I first heard this in a story about my grandmother Annie Doe Stenholm, who was literally born in the front living room of the circa 1823 red brick home.

My grandmother loved this house and her Maine roots, which gave her an enduring work ethic. Shortly after her father died, when she was just 16 years old, she began teaching in a one-room schoolhouse to help support her mother and grandmother. Upon graduation from The Normal School in Farmington, which later became the University of Maine at Farmington, she left to teach in New York but never severed her deeply planted connection to Maine. She married a fellow teacher, a second-generation Swedish immigrant who taught shop in the high school.

My grandparents spent their summers up at the Maine house, escaping the New York City heat. It was more than a vacation house to them. The red brick, green-shuttered structure became the hub of family life. It brought relatives together from different backgrounds: the German Benders from Staten Island and the Swedish Stenholms from Newport, Rhode Island. This is where new spouses were introduced and cousins learned embellished family stories over all-night Monopoly games. If brick and mortar were capable of life, this home would be our collective heart.

At one point, my grandparents had to consider selling the house. The Great Depression brought financial stress upon our family as it did with the rest of the nation. I think Grandfather Stenholm was secretly relieved when the best offer at the time was only $300 and Grandma said, “Don’t sell.” He had come to adore the house and his summers in Maine. His distinctive carpentry work throughout the house was evidence of that.

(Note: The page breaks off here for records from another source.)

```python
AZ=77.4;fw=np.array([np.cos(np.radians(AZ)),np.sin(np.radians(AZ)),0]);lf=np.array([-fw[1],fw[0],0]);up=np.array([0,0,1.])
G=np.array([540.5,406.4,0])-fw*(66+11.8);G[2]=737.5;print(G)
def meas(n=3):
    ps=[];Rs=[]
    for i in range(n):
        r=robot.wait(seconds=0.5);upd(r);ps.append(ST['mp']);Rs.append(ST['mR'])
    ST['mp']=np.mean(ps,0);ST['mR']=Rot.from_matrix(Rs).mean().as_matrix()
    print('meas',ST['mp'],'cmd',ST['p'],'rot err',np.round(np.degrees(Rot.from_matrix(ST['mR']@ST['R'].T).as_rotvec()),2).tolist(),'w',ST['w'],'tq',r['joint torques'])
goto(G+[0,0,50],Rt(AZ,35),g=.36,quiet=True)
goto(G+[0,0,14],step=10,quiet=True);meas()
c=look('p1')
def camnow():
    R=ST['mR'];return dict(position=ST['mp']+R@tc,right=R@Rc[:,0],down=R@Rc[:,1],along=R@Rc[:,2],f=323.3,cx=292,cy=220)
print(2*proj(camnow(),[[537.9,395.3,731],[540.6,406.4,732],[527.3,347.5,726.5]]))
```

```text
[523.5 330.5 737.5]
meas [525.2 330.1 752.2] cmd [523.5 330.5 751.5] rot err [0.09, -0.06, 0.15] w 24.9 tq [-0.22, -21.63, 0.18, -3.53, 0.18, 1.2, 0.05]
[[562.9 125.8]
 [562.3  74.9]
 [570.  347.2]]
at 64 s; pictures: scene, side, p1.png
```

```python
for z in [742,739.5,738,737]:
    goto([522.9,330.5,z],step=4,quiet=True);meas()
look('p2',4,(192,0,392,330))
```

The second time I got the advice to “never sell the house in Maine” was from my parents. It wasn’t so much in words but in their moods. You see, my dad traveled for most of the year, leaving my mom to raise my brother and me mostly on her own. When we came up to Maine for the summers, she proudly had her family together under one roof. This was where we reunited, regrouped and recharged, within the thick walls of the generations’ old house.

When it was time for me to retire, I also became the full-time caregiver of my 92-year-old dad. There was no question – we would make the Maine house our year-around residence. We were both ready to come home. I put my house in Illinois up for sale, but not the house in Maine. Never.